В ноябре занятия возобновились, и все мы, радостно и оживленно переговариваясь, встретились у входа в семинарию. Не хватало только Мумии. В один прекрасный день там появился его отец, который довольно долго о чем-то разговаривал с ректором при закрытых дверях. Даже звонок в тот день дали с опозданием. Мы уже потеряли терпение, когда он наконец вышел от каноника Пинто и неожиданно остановился рядом с нами. Мы держались настороженно и шарахнулись от старика. Да, я не оговорился: перед нами стоял старик, которого заметно огорчило наше отношение. Его известные всему городу усы, которые раньше лихо торчали вверх, как у кайзера Вильгельма, теперь уныло обвисли. Мне даже показалось, что глаза у него покраснели от слез. Он сделал попытку преодолеть это отчуждение: заговорил с одним, с другим, спросил о здоровье родителей, осведомился о видах на урожай.
Потом, словно набравшись храбрости, со страдальческими интонациями произнес:
— Вы, наверно, знаете, что Франсиско (так звали Мумию) по-прежнему нездоров… — он помолчал и с усилием произнес: — Болезнь его серьезна… Доктор Коласо находит, что ему необходимо пройти курс лечения в Лиссабоне.
Он взглянул на Зе Коимбру.
— Я знаю, у вас были нелады с Франсиско… Жозе Матеус рассказывал мне, что вся история вышла из-за какого-то прозвища…
Горестно опущенные углы его губ дрогнули в легкой улыбке:
— Не бойтесь, я не сержусь на вас. Вы еще дети, я помню себя в вашем возрасте, я тоже любил давать клички…

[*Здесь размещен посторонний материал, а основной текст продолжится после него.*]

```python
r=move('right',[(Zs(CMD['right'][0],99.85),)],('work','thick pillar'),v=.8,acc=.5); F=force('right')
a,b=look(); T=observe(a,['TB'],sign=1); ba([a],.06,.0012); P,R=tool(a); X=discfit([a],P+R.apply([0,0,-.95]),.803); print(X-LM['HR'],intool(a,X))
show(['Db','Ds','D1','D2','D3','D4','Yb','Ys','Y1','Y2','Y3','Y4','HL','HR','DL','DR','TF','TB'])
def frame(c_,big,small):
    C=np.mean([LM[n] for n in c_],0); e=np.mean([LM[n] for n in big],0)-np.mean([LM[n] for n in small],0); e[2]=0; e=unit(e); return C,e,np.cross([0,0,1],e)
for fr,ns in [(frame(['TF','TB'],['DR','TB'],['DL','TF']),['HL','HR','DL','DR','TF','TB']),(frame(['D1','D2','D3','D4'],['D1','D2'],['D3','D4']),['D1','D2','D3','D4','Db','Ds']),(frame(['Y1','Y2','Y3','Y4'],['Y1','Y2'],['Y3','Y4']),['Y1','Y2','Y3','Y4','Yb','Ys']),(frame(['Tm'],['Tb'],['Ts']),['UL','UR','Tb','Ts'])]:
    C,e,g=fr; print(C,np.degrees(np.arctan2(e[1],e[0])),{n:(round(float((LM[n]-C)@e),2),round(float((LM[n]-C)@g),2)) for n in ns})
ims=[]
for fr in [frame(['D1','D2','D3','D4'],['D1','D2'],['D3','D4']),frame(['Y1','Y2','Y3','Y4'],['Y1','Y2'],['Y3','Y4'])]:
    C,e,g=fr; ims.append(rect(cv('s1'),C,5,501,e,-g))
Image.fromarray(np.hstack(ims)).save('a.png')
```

Да, каждый из нас понимал в ту минуту, что перед нами стоит совсем не тот человек, который еще недавно неторопливо ехал верхом с таким надменным видом, что прохожие торопливо и низко кланялись ему, а он в ответ слегка притрагивался кончиками пальцев к полям шляпы.
Он договорил:
— Я уверен, что все вы — друзья Франсиско. Поверьте, он очень привязан к вам. Если бы не запрет доктора… Ему так хочется снова играть с вами, снова ходить на уроки… Он только о вас и говорит, — и продолжал мягким, безнадежно умоляющим голосом: — И потому я хочу пригласить всех вас завтра к нам на проводы Франсиско. Таково его желание. В субботу он сядет на «Мануэла», доплывет до Сан-Висенте, а уж оттуда — пакетботом в Лиссабон.
Вполне освоившись, он с фамильярной нежностью взял Зе Коимбру за ухо:
— Не забывай своего дружка… Помолись за его выздоровление.
С глубоко скрытым раздражением он добавил:
— Я знаю твоего отца — прекрасный человек, один из самых испытанных моих друзей. Наверно, он не говорил тебе, что в ту пору, когда он служил у меня, у Мумии (как ты называешь Франсиско) произошел первый припадок, и мы позвали его помочь, чтобы никто, кроме него, нас и господа бога ничего не знал.